# Question about finding $k$ in Hooke's Law

My textbook (Advanced Engineering Mathematics by Dennis Zill) offers the following explanation of Hooke's Law:

By Hooke's Law, the spring itself exerts a restoring force $F$ opposite to the direction of elongation and proportional to the amount of elongation $s$. Simply stated $F=ks$ where $k$ is a constant of proportionality called the spring constant. The spring is essentially characterized by the number $k$. For example, if a mass weighing $10lb$ stretches a spring $\frac{1}{2}ft$, the $10 = k \frac{1}{2}$ implies $k=20 \frac{lb}{ft}$. Neccesarily then, a mass weighing, say, $8lb$ stretches the same spring only $\frac{1}{2}ft$.
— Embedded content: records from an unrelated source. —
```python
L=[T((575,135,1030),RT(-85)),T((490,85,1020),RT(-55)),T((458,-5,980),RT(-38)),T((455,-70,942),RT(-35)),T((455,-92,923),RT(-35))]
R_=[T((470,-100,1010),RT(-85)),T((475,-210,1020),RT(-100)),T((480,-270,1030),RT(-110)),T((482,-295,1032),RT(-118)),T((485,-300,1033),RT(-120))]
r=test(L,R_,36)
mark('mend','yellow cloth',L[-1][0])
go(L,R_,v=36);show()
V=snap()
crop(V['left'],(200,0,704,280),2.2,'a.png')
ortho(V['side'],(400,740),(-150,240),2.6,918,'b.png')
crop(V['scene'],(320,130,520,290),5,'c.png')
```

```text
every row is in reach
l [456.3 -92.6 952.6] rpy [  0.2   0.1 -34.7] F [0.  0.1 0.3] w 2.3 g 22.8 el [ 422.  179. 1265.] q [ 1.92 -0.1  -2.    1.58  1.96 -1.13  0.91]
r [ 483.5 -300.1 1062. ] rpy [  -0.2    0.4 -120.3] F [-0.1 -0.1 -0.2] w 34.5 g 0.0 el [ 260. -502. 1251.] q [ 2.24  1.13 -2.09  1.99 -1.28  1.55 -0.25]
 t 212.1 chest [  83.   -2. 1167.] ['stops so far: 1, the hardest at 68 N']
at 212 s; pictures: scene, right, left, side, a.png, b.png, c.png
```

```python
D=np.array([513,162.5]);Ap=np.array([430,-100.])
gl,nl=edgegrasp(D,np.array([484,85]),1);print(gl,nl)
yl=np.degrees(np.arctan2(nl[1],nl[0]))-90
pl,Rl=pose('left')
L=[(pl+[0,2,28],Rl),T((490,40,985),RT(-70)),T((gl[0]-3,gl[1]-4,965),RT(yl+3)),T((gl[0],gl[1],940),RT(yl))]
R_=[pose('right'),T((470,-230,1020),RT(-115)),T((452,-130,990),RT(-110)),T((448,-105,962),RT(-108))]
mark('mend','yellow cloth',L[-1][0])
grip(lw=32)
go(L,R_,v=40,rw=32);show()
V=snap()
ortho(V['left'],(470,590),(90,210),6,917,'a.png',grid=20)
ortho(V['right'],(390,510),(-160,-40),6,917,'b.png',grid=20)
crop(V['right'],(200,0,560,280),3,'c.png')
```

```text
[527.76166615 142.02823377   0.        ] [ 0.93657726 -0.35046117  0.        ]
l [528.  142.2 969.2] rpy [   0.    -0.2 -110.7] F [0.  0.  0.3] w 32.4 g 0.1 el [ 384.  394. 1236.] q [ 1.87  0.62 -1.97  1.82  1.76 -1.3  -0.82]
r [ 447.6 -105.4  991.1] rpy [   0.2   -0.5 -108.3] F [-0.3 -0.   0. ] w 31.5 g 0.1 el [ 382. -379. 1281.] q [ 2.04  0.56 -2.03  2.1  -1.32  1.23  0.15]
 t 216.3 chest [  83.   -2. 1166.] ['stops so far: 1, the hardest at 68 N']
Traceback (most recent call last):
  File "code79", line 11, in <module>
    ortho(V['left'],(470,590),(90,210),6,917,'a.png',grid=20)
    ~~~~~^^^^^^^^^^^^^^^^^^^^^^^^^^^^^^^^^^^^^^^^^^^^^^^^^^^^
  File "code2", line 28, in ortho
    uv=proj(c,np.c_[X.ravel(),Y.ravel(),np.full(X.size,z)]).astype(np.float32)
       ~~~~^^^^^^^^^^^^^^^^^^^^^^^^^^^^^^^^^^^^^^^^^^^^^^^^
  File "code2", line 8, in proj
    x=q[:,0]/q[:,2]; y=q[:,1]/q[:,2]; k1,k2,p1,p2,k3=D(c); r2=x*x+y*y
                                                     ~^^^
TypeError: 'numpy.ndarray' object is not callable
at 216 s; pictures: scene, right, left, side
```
I have two issues with this paragraph.

1. The explanation says that to find $k$, you take the weight of the load as your $F$, and solve. For example in this problem, $F = ks$ becomes $10 = k \frac{1}{2}$. My question is, why is $F$ equal to $10$? $10$ is just the weight - I was under the impression that $F$ was a mass times its acceleration ?
2. At the end of the paragraph, it says that a weight of $8lb$ would stretch the same spring only $\frac{1}{2}ft$, which is the same as a $10lb$ weight. Is that a typo? What would an 8 pound weight really stretch to?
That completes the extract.